Study Finds Antibiotic Effective in Reducing Rate of Infection in Children With ALL

Alison Rodriguez

The antibiotic Levofloxacin may be effective in reducing the rate of infection risk in children with acute lymphoblastic leukemia (ALL), according to a study from St. Jude Children's Research Hospital. 
 
The recent study, published in Clinical Infectious Diseases, investigated the safety and efficacy of using antibiotic therapy for infection prevention in pediatric ALL patients.
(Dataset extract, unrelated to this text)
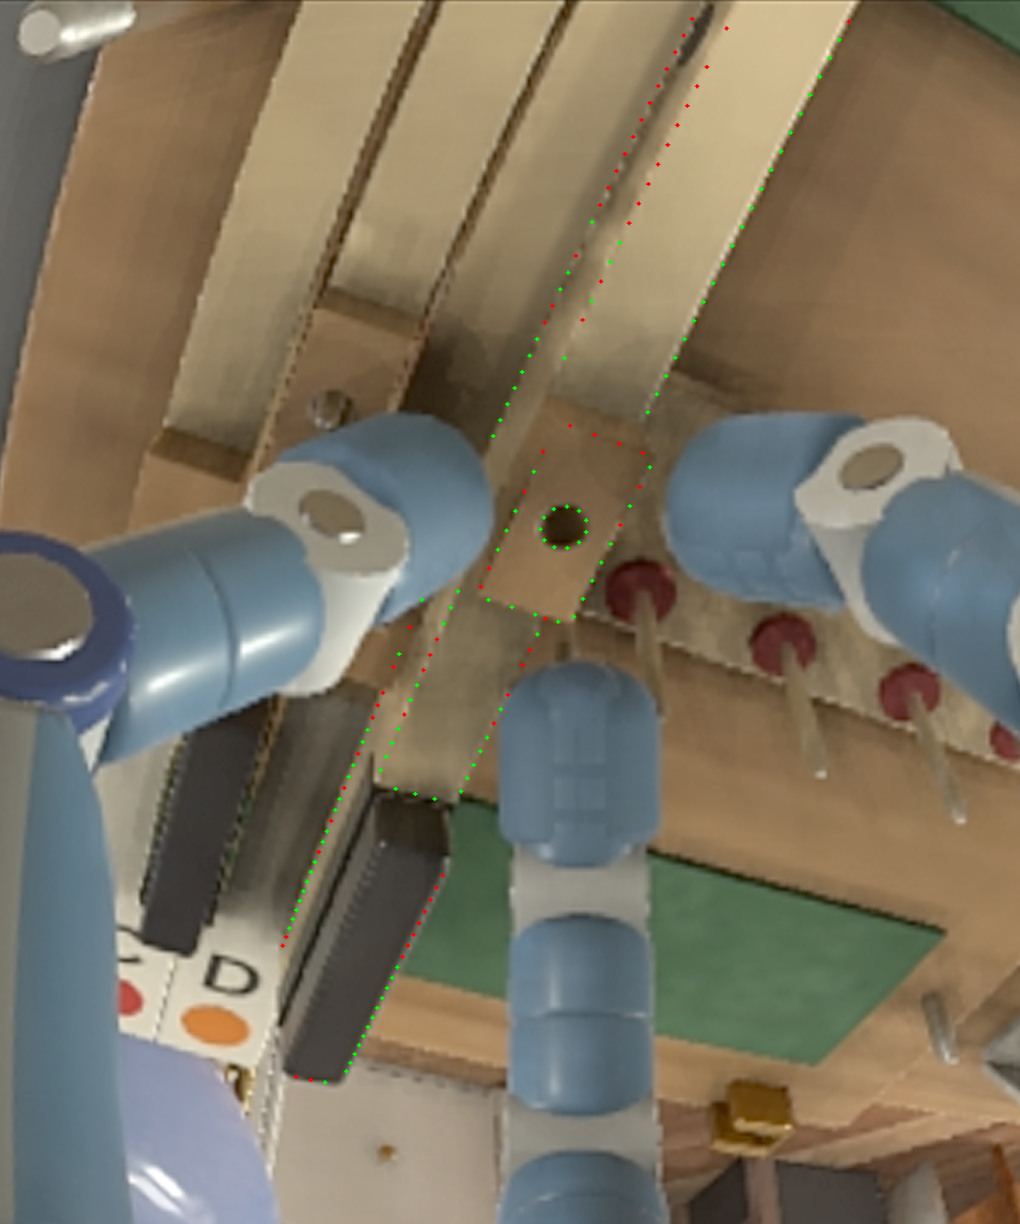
The study included a cohort of recently diagnosed ALL patients and compared the infection-related outcomes in those who received no prophylaxis, to those who received levofloxacin prophylaxis, or other prophylaxis during induction therapy.
 
“Infections remain the most frequent cause of serious treatment-related morbidity and mortality in children and adolescents with acute lymphoblastic leukemia (ALL); currently, up to 4% of children with ALL die of infection,” the authors wrote. “…Primary antibacterial prophylaxis during chemotherapy-related neutropenia in adults reduces clinically documented infection, microbiologically documented infection, and infection-related mortality.”
 
Of the 344 patients in the study, 173 received no prophylaxis, 69 received levofloxacin prophylaxis, and 102 received other prophylaxis regimens. Those receiving prophylaxis had longer duration of neutropenia while prophylaxis also reduced the odds of febrile neutropenia, like bacterial infection and bloodstream infection, by ≥70%. However, levofloxacin prophylaxis alone was able to reduce these infections while also reducing cephalosporin, aminoglycoside, vancomycin exposure, and Clostridium difficile infections by >95%.
 
“This research provides the first major evidence supporting targeted use of antibacterial prophylaxis for at-risk pediatric ALL patients, particularly use of the broad-spectrum antibiotic levofloxacin,” said lead author Joshua Wolf, MD, an assistant member of the St. Jude Department of Infectious Diseases. 
 
This study represented the largest to date of antibacterial prophylaxis during induction therapy for pediatric ALL patients. The study noted the need for additional studies to monitor the long-term antibiotic-resistance.
 
“Prophylactic antibiotic therapy with levofloxacin is routine for at-risk adult ALL patients, but it has remained controversial in children,” Wolf said. “Until this study, evidence supporting the safety and efficacy of prophylactic antibiotic therapy in children with ALL has been sparse,” Wolf concluded.